Furthermore, the roadmap of future AI use cases should be an input into the envisioned ‘future state’ that the digital transformation aims to deliver. The breadth, granularity, quality, and timeliness of how data is captured in a digitized process, as well as how it is stored and governed, should align with future opportunities to deeply mine it for insight and enable the development of predictive capabilities.
Are organisations doing this well?
It is interesting to understand where AI is currently being used to good effect. Many organisations are observed starting in areas of the business where modelling has been a constant for many years.
Such areas as fraud, credit risk, e-trading, and next-best-action are the most obvious and common use cases. The primary reason being they offer the easiest path to impact due to the clear ROI and being areas of the business where there is often a presence of knowledge around the mathematical techniques & understanding required in AI and data science.

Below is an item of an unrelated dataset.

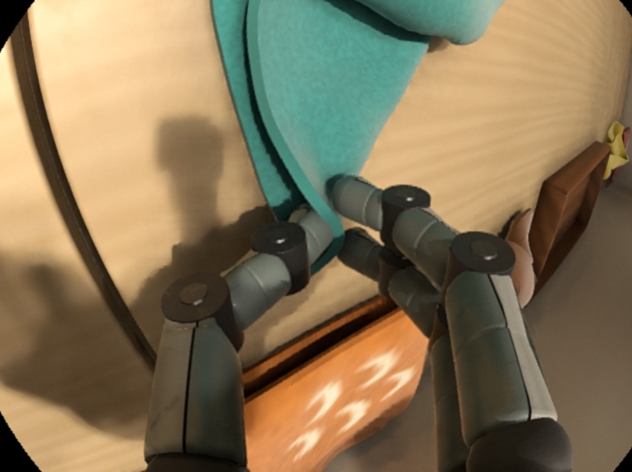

Whilst these areas can present significant ROI, they are only scratching the surface of the possible applications of AI within the industry. A completely holistic approach to customer behaviour through the leveraging of a broad array of datasets (including transaction and interaction data) is a next step beyond standard next-best-action for example.
Managing the risk that is to come
But the truly transformational area for AI, amplified by the current environment, is in the broad understanding of all risk patterns across a balance sheet. It is an area the industry is waking up to, but not yet broadly adopting. Notable instance of where this is being done is the work done by HSBC and IBM on an AI powered US Equities index.
This has been thrust to the forefront of our minds in the Covid era, and as the economic stimulus packages we see globally start to fade away, economists point to more shocks to come. Many banks are now looking at their balance sheets with a troubled eye.
However it is clear that the broader physical and transition risks which pose the threat of a systematic shock to the banking sector have been ever present, Covid has just brought them much closer to home. Climate change is a clear example of this.
Given the current changes in society, for example, can we leverage our datasets to inform us which customers are becoming, or will become, financially vulnerable? Or which businesses are struggling to cope with global changes? And can we do this far in advance of any default event?
If we know this, and our data often does, then action can be taken to mitigate risk. The introduction of capital ratios after the last financial crisis has done much to soften the blow in the current one, Whether this is through a restructuring of exposure, conditional loans, or through financial and advisory partnerships – a thorough understanding poses opportunities for change and growth.
Hope for the future – creating an even playing field
The use of AI in financial services offers us many causes for optimism in the future.
From the ability to fairly and transparently provision capital to retail clients due to a clear understanding of economic drivers and behaviours, through to techniques which explain the impact of future climate risks on portfolio’s and thrust investment away from polluting entities – we should have hope in the power of a technology to throw open the drivers in the world around us.
Finding meaning from data and acting upon it is something the financial services industry has done for as long as it has been in existence, AI offers us the ability to do this at speed and with scale – in as fair and unbiased way as possible.